Una de las canciones que más me gusta tararear es “I Spy”, de Pulp. En ella, el protagonista, que asumimos es un trasunto del cantante y letrista Jarvis Cocker, describe cuál es su actividad diaria: espiar a chicos, chicas y adultos de su barrio en una ciudad industrial del norte de Inglaterra.

​ Iba a decir que no sé por qué me gusta tanto esa canción, pero lo sé perfectamente: el acto de espiar de manera enfermiza es, quizás, la propuesta literaria, cinematográfica o artística en general que me fascina por encima de todas las cosas. A otra gente le gustan las historias de amor o las novelas de fantasmas, a mí me gustan las de stalkers.

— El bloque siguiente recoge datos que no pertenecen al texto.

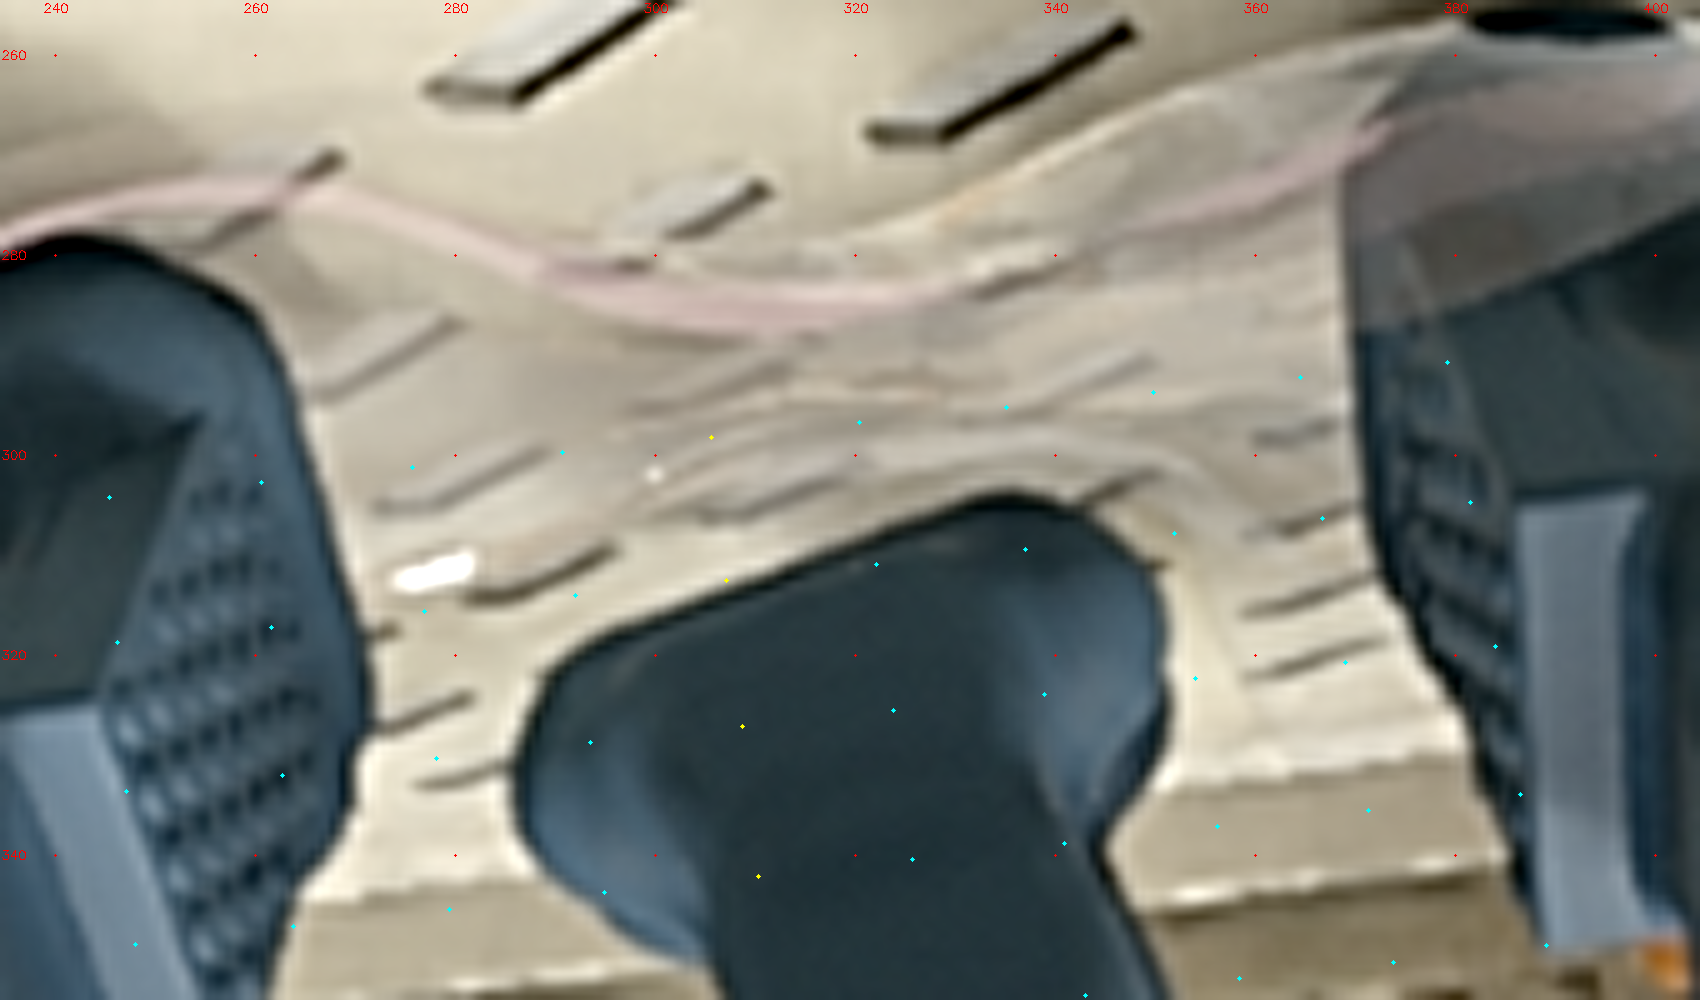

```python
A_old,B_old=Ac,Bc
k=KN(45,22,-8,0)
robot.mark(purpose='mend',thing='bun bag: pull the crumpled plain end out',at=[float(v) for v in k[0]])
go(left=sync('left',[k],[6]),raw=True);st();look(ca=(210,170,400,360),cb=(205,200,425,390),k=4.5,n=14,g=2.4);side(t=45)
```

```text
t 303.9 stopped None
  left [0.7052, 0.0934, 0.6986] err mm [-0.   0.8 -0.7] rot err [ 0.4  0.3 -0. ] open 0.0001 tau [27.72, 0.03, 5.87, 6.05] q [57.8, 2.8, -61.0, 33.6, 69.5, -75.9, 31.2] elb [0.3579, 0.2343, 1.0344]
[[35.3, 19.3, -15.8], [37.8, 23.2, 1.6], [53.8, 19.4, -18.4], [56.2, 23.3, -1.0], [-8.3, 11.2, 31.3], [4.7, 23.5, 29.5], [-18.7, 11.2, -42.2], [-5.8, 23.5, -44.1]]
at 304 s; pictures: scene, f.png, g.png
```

Fotograma de *Mujer soltera busca* de Barbet Schroeder, 1992Fotograma de Mujer soltera busca de Barbet Schroeder, 1992

​ Para empezar, porque es un acto de honestidad. Dejemos de lado la legalidad vigente, si un personaje espía a sus vecinos todos los días, sabemos que nos está contando algo veraz, y —aunque esto probablemente sea carne de diván lacaniano— algo con lo que yo, personalmente, me puedo identificar. Hacerle saber al espectador o al lector que una persona espía compulsivamente es la mayor confesión de amor hacia tu audiencia. Estás admitiendo tus pecados más ocultos y mostrándoselos para que te juzguen. Sí, mírame, soy esto. No estoy orgullosa de ello, pero soy esta enferma, esta obsesiva, esta incapaz. Tengo problemas de sociabilización y una enorme curiosidad. Es lo que nadie se atrevería a poner en una biografía de Tinder. Es encontrarte en el baño justo después de masturbarte, frente al espejo, con la ropa interior bajada después de haber fantaseado con… bah, mejor ni escribirlo. Con lo que cada uno fantasee. Honestidad, a toda marcha, a toda hostia, así, sí, sin frenos.

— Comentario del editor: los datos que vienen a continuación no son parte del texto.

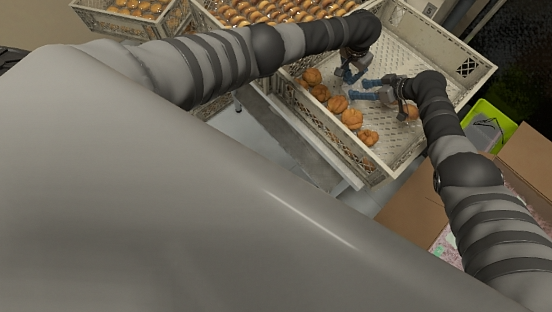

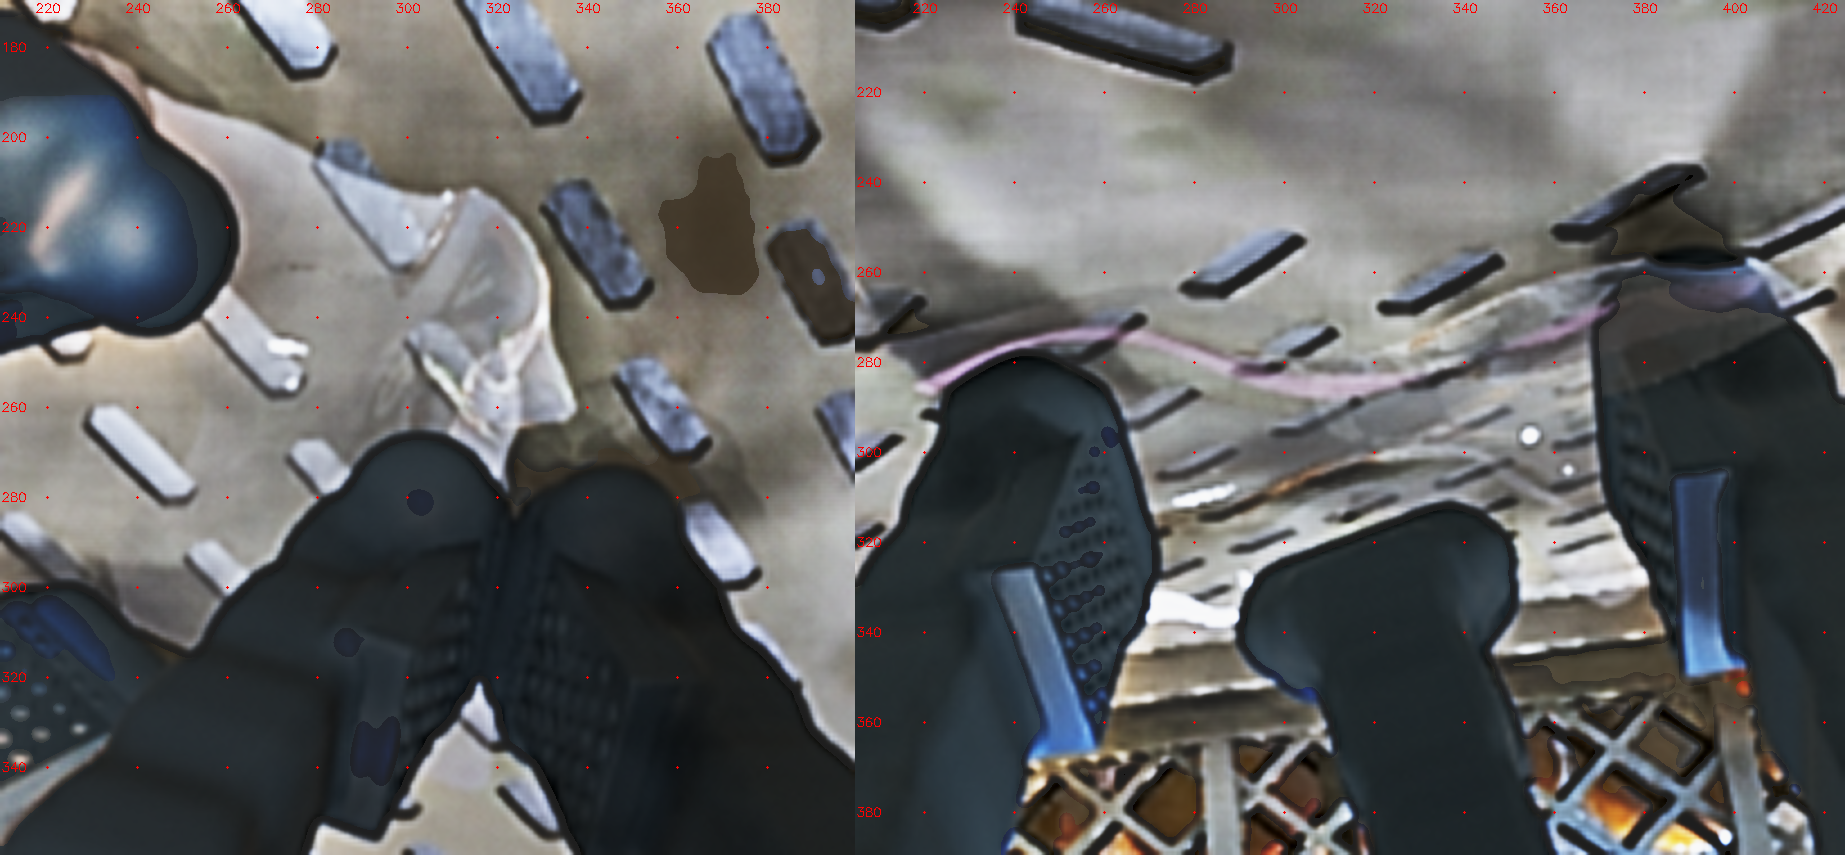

​ ¿Cuáles son los personajes más interesantes en la ficción? Kathy Bates en Misery, Jennifer Jason Leigh en Mujer blanca soltera busca, Glenn Close en Atracción fatal. Hay algo profundamente humano en todas ellas: han mostrado sus debilidades, su soledad, y la han proyectado sobre un amor, una amistad o un artista. ¿Acaso, si despojamos esas películas y libros de su banda sonora llena de violines y sombras aterradoras, no nos encontramos con un espejo un tanto oscuro de nosotros mismos? ¿Qué es Glenn Close si no cualquiera de tus yos anteriores enamorados de un hombre casado, que intentó una receta culinaria innovadora con un conejo? Si despojamos a Jennifer Jason Leigh de su subtrama con una hermana gemela a la que acuchilló, ¿no es cualquiera de nosotras, absolutamente fascinadas con nuestra mejor amiga que hasta le copiamos el peinado y la ropa y, en ocasiones, nos acostamos con su ex?

​ Nótese que me he centrado únicamente en mujeres y películas de los años ochenta y noventa; este acto, por supuesto, no es casual. He optado por mis heroínas de adolescencia porque formo parte de esa generación que bordea entre la Generación X y la Millenial, que algunos han bautizado como “Generación nada” o “Millenials Geriátricos”. Somos aquellos que no nacimos con internet ni redes sociales sino que tuvimos que socializarnos con ellas a partir de la veintena, cuando prácticamente nuestros lóbulos cerebrales frontales ya estaban del todo formados. A nosotros, internet no nos jodió la infancia y la adolescencia. Solamente la adultez.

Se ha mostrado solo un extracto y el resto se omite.